Like a video reel of his memories playing in her senses, she got a front row seat to random snippets of his life and the things he did while he lived, from the mundane to the sadistic and everything in between.

This was a new one.

He trudged through the tight clusters of trees, heading somewhere with purpose. Overhead, a thin crescent moon hung in the cold, cloudless night sky as the sound of his brisk footsteps stirred small animals to bolt from their shelters and scatter into the underbrush.

He moved deeper into the forest, his gaze trained on a peculiar formation of dark boulders several hundred yards ahead in the darkness. As he neared it, his pace slowed to a stop. Blade in hand, he pivoted to scan his surroundings, his preternatural gaze piercing the taiga, searching for signs of trouble or evidence that he was being followed.

Nothing but silence answered.

Not the halfling sons they had sired, only to have the bastards scorn them as monsters and begin to turn on them as enemies.

There was nothing around him but endless dark, and the bracing wind.

Sheathing his blade, he swung back around to approach a large formation of giant rocks that jutted out from the uneven ground. One of the boulders, the bulkiest of the group, stood taller than even his seven-foot height. It was that one he went to, pausing in front of it. He pressed his large,glyph-covered hand against the stone. A vibration hummed beneath his palm and fingers, and Jenna realized it was taking a reading of his DNA.

With only the subtlest shift in the air, the entire rock formation vanished. In its place was an enormous craft that was nothing of this Earth. One end of the huge ship had suffered severe damage. Irreparable, by the look of it.

The Ancient pressed his palm to another panel on the exterior of the craft and waited for the lock to release. A large hatch lifted. He ducked beneath it to step inside.

The interior was sleek and bare and cool, with corridors going in several directions. He followed one that led deeper into the ship. He paid no attention to the banks of lifeless controls and nonfunctioning monitors.

There was no need, after all. The vehicle that had carried him and seven other scouting conquerors from the dark planet they called home would never make another journey again. Those who had survived the crash that dropped them on this primitive rock centuries earlier were marooned here forever now.

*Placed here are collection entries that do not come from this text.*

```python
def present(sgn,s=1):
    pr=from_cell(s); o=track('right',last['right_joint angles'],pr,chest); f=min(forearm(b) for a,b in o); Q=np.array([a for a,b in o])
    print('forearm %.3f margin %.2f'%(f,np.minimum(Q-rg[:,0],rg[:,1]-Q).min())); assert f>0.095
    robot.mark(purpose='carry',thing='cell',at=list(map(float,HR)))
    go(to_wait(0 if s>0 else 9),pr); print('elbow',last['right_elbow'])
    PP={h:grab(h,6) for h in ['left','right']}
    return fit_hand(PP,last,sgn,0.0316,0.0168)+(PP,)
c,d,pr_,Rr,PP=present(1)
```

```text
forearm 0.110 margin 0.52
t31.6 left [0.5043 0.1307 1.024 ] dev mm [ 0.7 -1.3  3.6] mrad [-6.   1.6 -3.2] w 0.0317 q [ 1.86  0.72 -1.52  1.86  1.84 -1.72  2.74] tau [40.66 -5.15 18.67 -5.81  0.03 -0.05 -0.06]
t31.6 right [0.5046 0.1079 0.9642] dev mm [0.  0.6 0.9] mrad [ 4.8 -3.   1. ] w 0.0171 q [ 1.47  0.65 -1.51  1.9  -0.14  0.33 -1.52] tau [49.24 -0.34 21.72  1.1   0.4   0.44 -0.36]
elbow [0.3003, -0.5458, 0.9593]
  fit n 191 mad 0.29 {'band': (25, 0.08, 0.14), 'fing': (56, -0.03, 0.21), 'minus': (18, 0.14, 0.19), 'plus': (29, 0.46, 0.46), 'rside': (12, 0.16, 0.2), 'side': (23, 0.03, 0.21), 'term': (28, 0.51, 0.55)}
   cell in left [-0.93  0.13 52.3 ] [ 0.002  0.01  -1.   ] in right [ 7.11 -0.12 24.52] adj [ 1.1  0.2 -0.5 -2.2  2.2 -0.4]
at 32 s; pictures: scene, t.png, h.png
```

Forced to skulk in the shadows like vermin while the sun baked the planet a full half of every day.

They should have been kings here, as they were back home.

Instead they were hostages of the light.

He moved farther inside, heading for the section of the craft where a collection of eight long containers were situated. Several of the pods were empty, their clear lids left open. The two others held the bodies of the crew mates they had lost to the killing sun’s rays shortly after their arrival.